Thursday, August 25, 2011

"How could you?"

Imagine for a moment that you've been accused of a heinous crime. No, not murder; worse than that, at least in the public eye. Much worse. It's nothing so sterile as treason. It has a haunting, clinging quality about it, like cobwebs coated in rancid grease. There's no death penalty for it, not even life in prison, but an awful lot of people think there should be. You've lost your spouse, you've lost your children, and your mother can only look at you through the little plexiglass window and say, "I love you, honey; I'll always love you, no matter what," with tears in her eyes and a quaver in her voice.

Are you innocent? Are you guilty? No jury's yet decided, but as the media lingers over every sordid detail of the allegations, its audience, the public, thinks it knows. The judge has expressed concern that the coverage may prejudice the jury. Politicians are making speeches. There's a bill on its way through the legislature with the victim's name on it, to make sure the law comes down harder, in the future, on horrible people like you who do these horrible things, because, clearly, the law is being much too soft.

The public perception is clear: you don't deserve the benefit of the doubt; what you've done is just too heinous.  You don't deserve protection. You don't deserve rights. Your guilt is obvious.

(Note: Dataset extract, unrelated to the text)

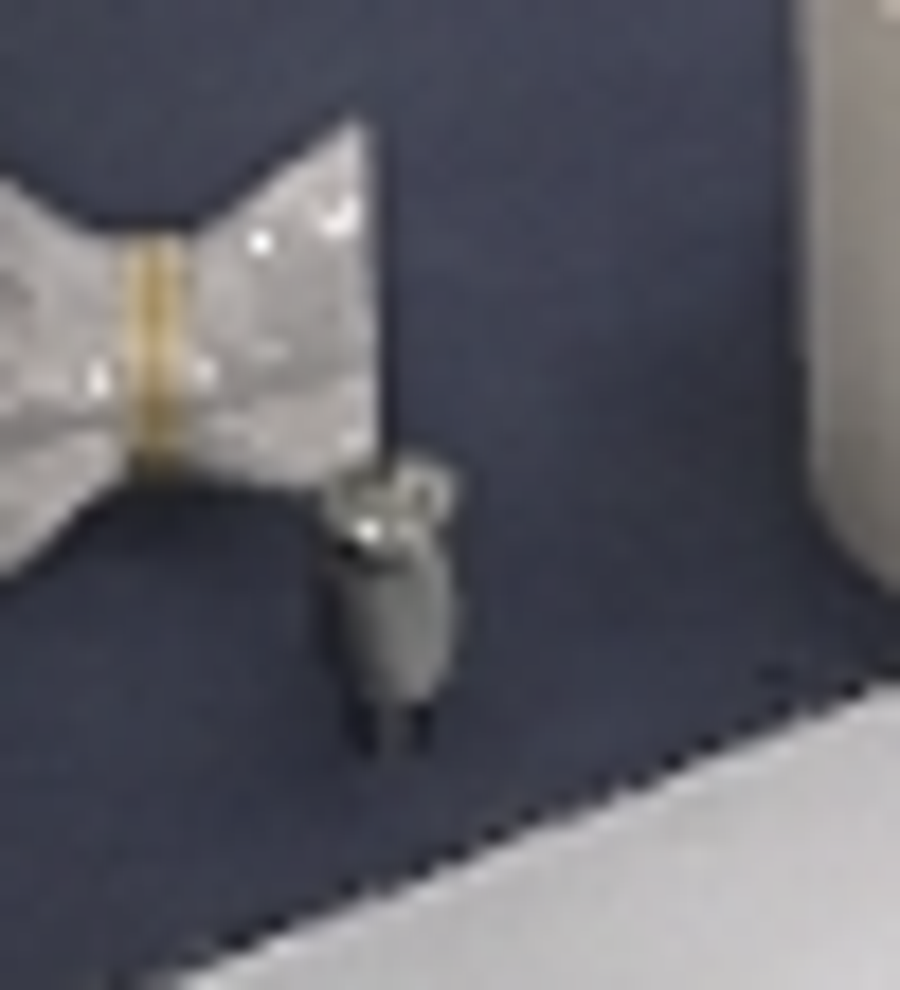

For the guilty, we call this justice, and grin snidely as we anticipate the malefactors' treatment at the hands of fellow inmates, who likely view the offense little more kindly than does the public at large-- and are in a position to do something about it.

For the innocent? Well, um, that's.... 


We have a handful of crimes like this in our culture, crimes so utterly toxic that to even be accused of one constitutes a kind of exile from the human race, crimes so poisonous that the mere allegation twists the accused into a kind of perverted imp in the public imagination.

And just how vile do you have to be to defend a creature like that? To defend a demon?

Even as the general run of lawyers goes, criminal defense attorneys do not suffer from an over-abundance of public support. Public defenders are maybe an exception, and there are others, but all too often the popular image of a defense attorney is a snot-slick scumball who wields base cunning and legal knowledge in combination with a contemptible lack of morals in order to shield the guilty from the righteous light of justice. 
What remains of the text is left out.